You are senior faculty if you find yourself saying "Back in my day" or "When I was your age" at least twice a week.
You are senior faculty if you actually know what investigator-initiated, hypothesis-driven research means.
You are senior faculty if you occasionally think that maybe you should attend a faculty meeting once in a while.
You are senior faculty when your CV includes papers you can't remember writing.
The problem, of course, with being senior faculty is not the inevitable lack of respect you get from your younger colleagues. That's as it should be: science is a young person's game. (They may even come to admire your wisdom, which is really nothing but experience, and ask you to read their papers and grants. Hopefully, they'll ignore your advice.) No, the problem with reaching senior status is the feeling that you have nothing much to contribute except experience. I was feeling that way myself until I read about the Neanderthal Genome Project.
A project to sequence the genome of Homo neanderthalensis, the last representative of which died more than 35,000 years ago, sounds like science fiction, but it isn't. Jonathan Rothberg and Michael Egholm, who work at 454 Life Sciences, a high-throughput sequencing company in Branford, Connecticut, USA, are doing exactly that, in collaboration with Svante Pääbo of the Max Planck Institute in Leipzig, Germany. The project, which was launched on 20 July of this year, takes advantage of the whole-genome shotgun-sequencing technique developed by Craig Venter for the human genome sequencing project. In that method, the genome is broken up randomly into fragments about 100-200 base pairs long, which can be sequenced rapidly by machine. The final sequence is assembled from the fragments computationally, by using the overlaps between them. In the case of the Neanderthal genome, time has already broken the DNA up into fragments of just about that average length. The genetic material is being extracted from the right arm of a 40,000 year-old skeleton found in a cave in the eponymous Neander Valley in Germany. And 454 Life Sciences has novel technology for chip-based sequencing using emulsions to separate fragments so that each well on the chip has only one piece of DNA. (Disclosure: I have no connection with either 454 Life Sciences or its parent corporation, CuraGen.) The other hallmark of 454 Life Sciences' technology is the PicoTiterPlate, which allows a single instrument using patented light-emitting sequencing chemistries to produce, they claim, over 20 million nucleotide bases per 5 hour run, more than 60 times the capacity of instruments using the current macro-scale technology. Pääbo is an expert in, among other things, dealing with the problems of microbial DNA contamination of ancient samples.

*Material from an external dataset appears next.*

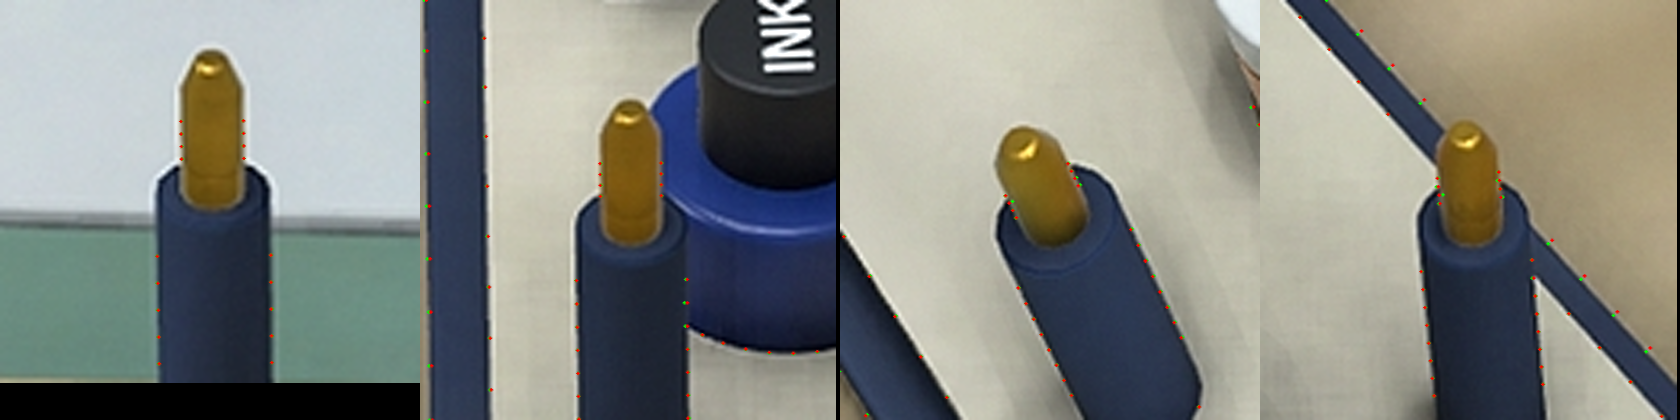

Over the next two years, the Neanderthal sequencing team will reconstruct a draft of the 3 billion bases that made up the genome of Neanderthals. For their work, they will probably use samples from several Neanderthal individuals, including that specimen found in 1856 in Neander Valley and a particularly well-preserved Neanderthal from Croatia. The Max Planck Society's decision to fund the project is based on a preliminary analysis of approximately one million base pairs of nuclear Neanderthal DNA from a 45,000-year-old Croatian fossil, already sequenced by 454 Life Sciences. The Neanderthal genome sequence, which is expected to differ from that of the chimpanzee by about 4% overall, should shed considerable light on the evolution of Homo sapiens. Because the specimens being sequenced come from relatively late individuals in the history of H. neanderthalensis, they may also answer the long-standing question of whether the two humanoid species ever interbred.
If they succeed - and I'm betting they will - then the obvious next challenge would be to sequence the DNA of something even older. And that is where I have something to contribute. Since I am now senior faculty, I can contribute my DNA. After all, why stop at a Neanderthal when you can sequence a dinosaur?